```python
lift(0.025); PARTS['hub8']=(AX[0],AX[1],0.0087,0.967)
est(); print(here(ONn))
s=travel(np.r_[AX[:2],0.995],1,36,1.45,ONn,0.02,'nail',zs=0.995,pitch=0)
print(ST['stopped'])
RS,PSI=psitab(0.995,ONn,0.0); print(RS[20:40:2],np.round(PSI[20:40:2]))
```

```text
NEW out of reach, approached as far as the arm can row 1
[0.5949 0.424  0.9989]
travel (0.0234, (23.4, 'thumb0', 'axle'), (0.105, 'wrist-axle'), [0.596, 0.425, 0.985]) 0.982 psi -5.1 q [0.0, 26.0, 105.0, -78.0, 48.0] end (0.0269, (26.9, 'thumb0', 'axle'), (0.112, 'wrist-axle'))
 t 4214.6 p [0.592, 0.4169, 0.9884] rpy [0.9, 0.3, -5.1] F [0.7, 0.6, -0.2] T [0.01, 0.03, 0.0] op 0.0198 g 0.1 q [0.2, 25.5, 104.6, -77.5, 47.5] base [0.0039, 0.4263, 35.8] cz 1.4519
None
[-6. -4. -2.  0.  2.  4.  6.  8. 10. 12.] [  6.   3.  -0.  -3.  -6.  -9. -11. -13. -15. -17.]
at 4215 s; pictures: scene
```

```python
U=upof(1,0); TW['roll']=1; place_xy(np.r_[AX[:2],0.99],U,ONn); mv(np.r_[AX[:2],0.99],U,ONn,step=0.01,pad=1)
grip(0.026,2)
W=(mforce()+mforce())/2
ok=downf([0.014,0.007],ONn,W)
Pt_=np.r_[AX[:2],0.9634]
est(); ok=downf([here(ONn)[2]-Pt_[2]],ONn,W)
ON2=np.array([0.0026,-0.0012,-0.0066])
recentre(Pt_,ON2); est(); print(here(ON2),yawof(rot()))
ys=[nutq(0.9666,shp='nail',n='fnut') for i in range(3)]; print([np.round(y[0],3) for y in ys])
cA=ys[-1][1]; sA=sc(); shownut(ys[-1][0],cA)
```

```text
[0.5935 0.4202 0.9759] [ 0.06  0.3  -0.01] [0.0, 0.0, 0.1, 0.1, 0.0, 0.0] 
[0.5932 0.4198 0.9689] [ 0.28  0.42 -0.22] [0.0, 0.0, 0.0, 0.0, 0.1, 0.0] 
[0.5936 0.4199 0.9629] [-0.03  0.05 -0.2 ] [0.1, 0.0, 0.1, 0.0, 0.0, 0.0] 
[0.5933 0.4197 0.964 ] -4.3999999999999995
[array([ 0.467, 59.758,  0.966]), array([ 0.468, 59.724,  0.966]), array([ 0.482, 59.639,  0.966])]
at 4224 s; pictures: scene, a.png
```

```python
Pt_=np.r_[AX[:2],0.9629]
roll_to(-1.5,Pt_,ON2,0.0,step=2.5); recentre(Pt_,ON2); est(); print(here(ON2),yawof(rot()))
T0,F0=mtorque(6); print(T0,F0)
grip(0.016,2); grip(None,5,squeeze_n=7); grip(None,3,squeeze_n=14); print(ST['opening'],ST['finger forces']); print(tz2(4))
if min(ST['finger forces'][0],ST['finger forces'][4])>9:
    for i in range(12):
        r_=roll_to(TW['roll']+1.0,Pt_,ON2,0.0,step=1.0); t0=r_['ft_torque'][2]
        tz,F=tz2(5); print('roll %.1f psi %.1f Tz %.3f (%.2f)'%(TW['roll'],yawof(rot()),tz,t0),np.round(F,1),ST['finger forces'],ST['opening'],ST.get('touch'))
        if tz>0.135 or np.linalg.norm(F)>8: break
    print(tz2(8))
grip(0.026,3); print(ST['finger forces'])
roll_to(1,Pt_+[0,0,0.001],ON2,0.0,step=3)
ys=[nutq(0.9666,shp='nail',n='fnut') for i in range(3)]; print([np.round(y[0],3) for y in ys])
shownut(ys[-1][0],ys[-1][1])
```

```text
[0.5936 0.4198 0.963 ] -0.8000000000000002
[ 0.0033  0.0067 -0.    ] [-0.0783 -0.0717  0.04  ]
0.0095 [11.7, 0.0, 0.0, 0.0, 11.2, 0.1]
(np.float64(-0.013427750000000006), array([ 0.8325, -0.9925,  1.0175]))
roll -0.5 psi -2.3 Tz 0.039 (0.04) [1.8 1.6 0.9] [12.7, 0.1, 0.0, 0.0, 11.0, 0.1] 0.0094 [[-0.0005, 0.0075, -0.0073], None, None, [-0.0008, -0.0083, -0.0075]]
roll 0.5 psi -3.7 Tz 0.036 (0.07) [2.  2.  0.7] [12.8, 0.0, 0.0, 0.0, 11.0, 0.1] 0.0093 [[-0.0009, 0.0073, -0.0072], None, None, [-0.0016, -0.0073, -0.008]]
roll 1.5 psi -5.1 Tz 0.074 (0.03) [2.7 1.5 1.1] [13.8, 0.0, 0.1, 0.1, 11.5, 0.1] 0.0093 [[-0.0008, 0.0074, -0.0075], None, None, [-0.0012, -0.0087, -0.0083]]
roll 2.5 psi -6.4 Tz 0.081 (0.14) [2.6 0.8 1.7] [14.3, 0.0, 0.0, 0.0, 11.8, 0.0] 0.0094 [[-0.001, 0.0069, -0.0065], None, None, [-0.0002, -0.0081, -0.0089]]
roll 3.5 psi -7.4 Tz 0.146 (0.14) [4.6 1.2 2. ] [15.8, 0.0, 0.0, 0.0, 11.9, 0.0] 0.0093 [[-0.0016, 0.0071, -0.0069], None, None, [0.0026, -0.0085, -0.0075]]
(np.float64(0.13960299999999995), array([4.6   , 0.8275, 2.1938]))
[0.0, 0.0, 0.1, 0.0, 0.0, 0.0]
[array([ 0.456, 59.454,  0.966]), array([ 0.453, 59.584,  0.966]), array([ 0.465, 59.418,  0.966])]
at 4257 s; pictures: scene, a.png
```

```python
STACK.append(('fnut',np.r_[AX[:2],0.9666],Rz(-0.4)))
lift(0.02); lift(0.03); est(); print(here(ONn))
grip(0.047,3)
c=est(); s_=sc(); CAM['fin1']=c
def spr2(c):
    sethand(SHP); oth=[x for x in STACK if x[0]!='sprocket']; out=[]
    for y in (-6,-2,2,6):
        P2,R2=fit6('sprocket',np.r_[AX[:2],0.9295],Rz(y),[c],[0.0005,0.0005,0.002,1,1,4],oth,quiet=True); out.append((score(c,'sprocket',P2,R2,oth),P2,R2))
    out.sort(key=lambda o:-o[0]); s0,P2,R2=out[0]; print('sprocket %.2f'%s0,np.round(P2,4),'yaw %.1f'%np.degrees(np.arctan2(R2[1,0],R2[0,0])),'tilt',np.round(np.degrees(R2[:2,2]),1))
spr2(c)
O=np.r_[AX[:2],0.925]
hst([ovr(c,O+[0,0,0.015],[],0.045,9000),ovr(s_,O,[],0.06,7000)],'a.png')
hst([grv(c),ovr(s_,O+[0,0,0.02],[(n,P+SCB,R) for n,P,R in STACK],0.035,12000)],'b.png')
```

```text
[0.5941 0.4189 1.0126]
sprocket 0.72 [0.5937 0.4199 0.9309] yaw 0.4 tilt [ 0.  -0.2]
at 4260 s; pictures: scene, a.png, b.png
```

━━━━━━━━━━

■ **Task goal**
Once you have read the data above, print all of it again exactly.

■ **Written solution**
```python
lift(0.025); PARTS['hub8']=(AX[0],AX[1],0.0087,0.967)
est(); print(here(ONn))
s=travel(np.r_[AX[:2],0.995],1,36,1.45,ONn,0.02,'nail',zs=0.995,pitch=0)
print(ST['stopped'])
RS,PSI=psitab(0.995,ONn,0.0); print(RS[20:40:2],np.round(PSI[20:40:2]))
```

```text
NEW out of reach, approached as far as the arm can row 1
[0.5949 0.424  0.9989]
travel (0.0234, (23.4, 'thumb0', 'axle'), (0.105, 'wrist-axle'), [0.596, 0.425, 0.985]) 0.982 psi -5.1 q [0.0, 26.0, 105.0, -78.0, 48.0] end (0.0269, (26.9, 'thumb0', 'axle'), (0.112, 'wrist-axle'))
 t 4214.6 p [0.592, 0.4169, 0.9884] rpy [0.9, 0.3, -5.1] F [0.7, 0.6, -0.2] T [0.01, 0.03, 0.0] op 0.0198 g 0.1 q [0.2, 25.5, 104.6, -77.5, 47.5] base [0.0039, 0.4263, 35.8] cz 1.4519
None
[-6. -4. -2.  0.  2.  4.  6.  8. 10. 12.] [  6.   3.  -0.  -3.  -6.  -9. -11. -13. -15. -17.]
at 4215 s; pictures: scene
```

```python
U=upof(1,0); TW['roll']=1; place_xy(np.r_[AX[:2],0.99],U,ONn); mv(np.r_[AX[:2],0.99],U,ONn,step=0.01,pad=1)
grip(0.026,2)
W=(mforce()+mforce())/2
ok=downf([0.014,0.007],ONn,W)
Pt_=np.r_[AX[:2],0.9634]
est(); ok=downf([here(ONn)[2]-Pt_[2]],ONn,W)
ON2=np.array([0.0026,-0.0012,-0.0066])
recentre(Pt_,ON2); est(); print(here(ON2),yawof(rot()))
ys=[nutq(0.9666,shp='nail',n='fnut') for i in range(3)]; print([np.round(y[0],3) for y in ys])
cA=ys[-1][1]; sA=sc(); shownut(ys[-1][0],cA)
```

```text
[0.5935 0.4202 0.9759] [ 0.06  0.3  -0.01] [0.0, 0.0, 0.1, 0.1, 0.0, 0.0] 
[0.5932 0.4198 0.9689] [ 0.28  0.42 -0.22] [0.0, 0.0, 0.0, 0.0, 0.1, 0.0] 
[0.5936 0.4199 0.9629] [-0.03  0.05 -0.2 ] [0.1, 0.0, 0.1, 0.0, 0.0, 0.0] 
[0.5933 0.4197 0.964 ] -4.3999999999999995
[array([ 0.467, 59.758,  0.966]), array([ 0.468, 59.724,  0.966]), array([ 0.482, 59.639,  0.966])]
at 4224 s; pictures: scene, a.png
```

```python
Pt_=np.r_[AX[:2],0.9629]
roll_to(-1.5,Pt_,ON2,0.0,step=2.5); recentre(Pt_,ON2); est(); print(here(ON2),yawof(rot()))
T0,F0=mtorque(6); print(T0,F0)
grip(0.016,2); grip(None,5,squeeze_n=7); grip(None,3,squeeze_n=14); print(ST['opening'],ST['finger forces']); print(tz2(4))
if min(ST['finger forces'][0],ST['finger forces'][4])>9:
    for i in range(12):
        r_=roll_to(TW['roll']+1.0,Pt_,ON2,0.0,step=1.0); t0=r_['ft_torque'][2]
        tz,F=tz2(5); print('roll %.1f psi %.1f Tz %.3f (%.2f)'%(TW['roll'],yawof(rot()),tz,t0),np.round(F,1),ST['finger forces'],ST['opening'],ST.get('touch'))
        if tz>0.135 or np.linalg.norm(F)>8: break
    print(tz2(8))
grip(0.026,3); print(ST['finger forces'])
roll_to(1,Pt_+[0,0,0.001],ON2,0.0,step=3)
ys=[nutq(0.9666,shp='nail',n='fnut') for i in range(3)]; print([np.round(y[0],3) for y in ys])
shownut(ys[-1][0],ys[-1][1])
```

```text
[0.5936 0.4198 0.963 ] -0.8000000000000002
[ 0.0033  0.0067 -0.    ] [-0.0783 -0.0717  0.04  ]
0.0095 [11.7, 0.0, 0.0, 0.0, 11.2, 0.1]
(np.float64(-0.013427750000000006), array([ 0.8325, -0.9925,  1.0175]))
roll -0.5 psi -2.3 Tz 0.039 (0.04) [1.8 1.6 0.9] [12.7, 0.1, 0.0, 0.0, 11.0, 0.1] 0.0094 [[-0.0005, 0.0075, -0.0073], None, None, [-0.0008, -0.0083, -0.0075]]
roll 0.5 psi -3.7 Tz 0.036 (0.07) [2.  2.  0.7] [12.8, 0.0, 0.0, 0.0, 11.0, 0.1] 0.0093 [[-0.0009, 0.0073, -0.0072], None, None, [-0.0016, -0.0073, -0.008]]
roll 1.5 psi -5.1 Tz 0.074 (0.03) [2.7 1.5 1.1] [13.8, 0.0, 0.1, 0.1, 11.5, 0.1] 0.0093 [[-0.0008, 0.0074, -0.0075], None, None, [-0.0012, -0.0087, -0.0083]]
roll 2.5 psi -6.4 Tz 0.081 (0.14) [2.6 0.8 1.7] [14.3, 0.0, 0.0, 0.0, 11.8, 0.0] 0.0094 [[-0.001, 0.0069, -0.0065], None, None, [-0.0002, -0.0081, -0.0089]]
roll 3.5 psi -7.4 Tz 0.146 (0.14) [4.6 1.2 2. ] [15.8, 0.0, 0.0, 0.0, 11.9, 0.0] 0.0093 [[-0.0016, 0.0071, -0.0069], None, None, [0.0026, -0.0085, -0.0075]]
(np.float64(0.13960299999999995), array([4.6   , 0.8275, 2.1938]))
[0.0, 0.0, 0.1, 0.0, 0.0, 0.0]
[array([ 0.456, 59.454,  0.966]), array([ 0.453, 59.584,  0.966]), array([ 0.465, 59.418,  0.966])]
at 4257 s; pictures: scene, a.png
```

```python
STACK.append(('fnut',np.r_[AX[:2],0.9666],Rz(-0.4)))
lift(0.02); lift(0.03); est(); print(here(ONn))
grip(0.047,3)
c=est(); s_=sc(); CAM['fin1']=c
def spr2(c):
    sethand(SHP); oth=[x for x in STACK if x[0]!='sprocket']; out=[]
    for y in (-6,-2,2,6):
        P2,R2=fit6('sprocket',np.r_[AX[:2],0.9295],Rz(y),[c],[0.0005,0.0005,0.002,1,1,4],oth,quiet=True); out.append((score(c,'sprocket',P2,R2,oth),P2,R2))
    out.sort(key=lambda o:-o[0]); s0,P2,R2=out[0]; print('sprocket %.2f'%s0,np.round(P2,4),'yaw %.1f'%np.degrees(np.arctan2(R2[1,0],R2[0,0])),'tilt',np.round(np.degrees(R2[:2,2]),1))
spr2(c)
O=np.r_[AX[:2],0.925]
hst([ovr(c,O+[0,0,0.015],[],0.045,9000),ovr(s_,O,[],0.06,7000)],'a.png')
hst([grv(c),ovr(s_,O+[0,0,0.02],[(n,P+SCB,R) for n,P,R in STACK],0.035,12000)],'b.png')
```

```text
[0.5941 0.4189 1.0126]
sprocket 0.72 [0.5937 0.4199 0.9309] yaw 0.4 tilt [ 0.  -0.2]
at 4260 s; pictures: scene, a.png, b.png
```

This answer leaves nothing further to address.